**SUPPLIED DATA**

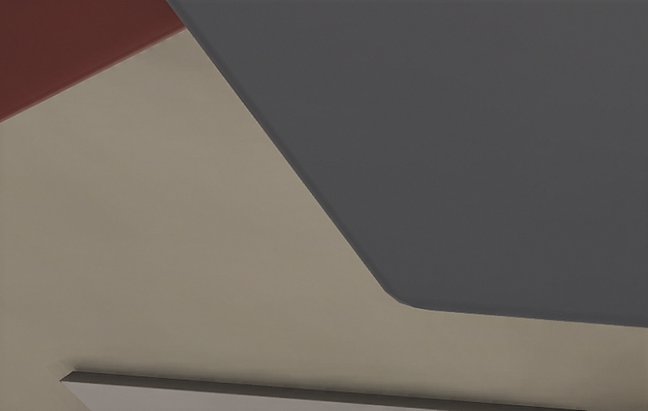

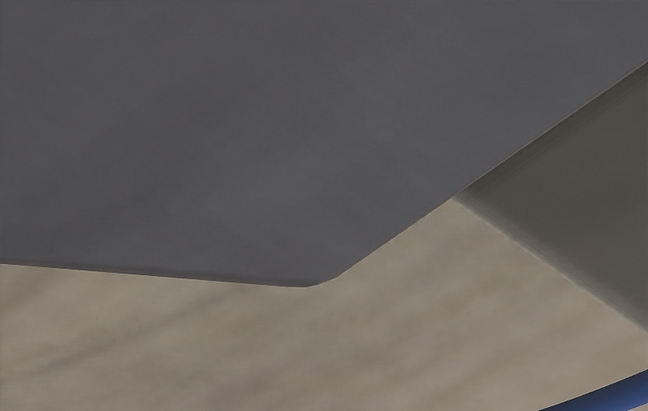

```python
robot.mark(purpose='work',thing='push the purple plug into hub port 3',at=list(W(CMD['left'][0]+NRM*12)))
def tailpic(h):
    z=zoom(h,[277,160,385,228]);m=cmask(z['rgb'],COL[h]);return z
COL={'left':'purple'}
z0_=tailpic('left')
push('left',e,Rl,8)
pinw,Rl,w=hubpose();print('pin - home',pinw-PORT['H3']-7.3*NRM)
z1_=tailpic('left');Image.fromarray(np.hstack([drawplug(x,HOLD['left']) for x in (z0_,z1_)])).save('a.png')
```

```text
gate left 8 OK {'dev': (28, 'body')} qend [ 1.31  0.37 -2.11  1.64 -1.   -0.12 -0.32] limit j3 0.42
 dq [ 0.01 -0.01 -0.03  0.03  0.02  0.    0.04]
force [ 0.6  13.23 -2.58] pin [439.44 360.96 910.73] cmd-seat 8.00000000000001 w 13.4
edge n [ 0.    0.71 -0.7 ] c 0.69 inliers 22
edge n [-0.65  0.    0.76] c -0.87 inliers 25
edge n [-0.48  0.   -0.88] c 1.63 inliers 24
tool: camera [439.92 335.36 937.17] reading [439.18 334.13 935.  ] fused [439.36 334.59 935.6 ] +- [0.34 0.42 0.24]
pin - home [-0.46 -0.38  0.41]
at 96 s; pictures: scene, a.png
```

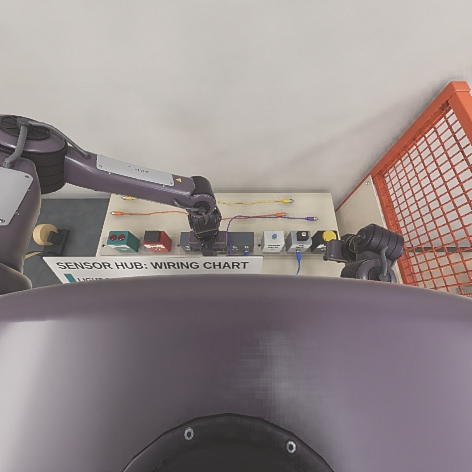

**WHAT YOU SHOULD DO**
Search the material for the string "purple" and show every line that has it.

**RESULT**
robot.mark(purpose='work',thing='push the purple plug into hub port 3',at=list(W(CMD['left'][0]+NRM*12)))
COL={'left':'purple'}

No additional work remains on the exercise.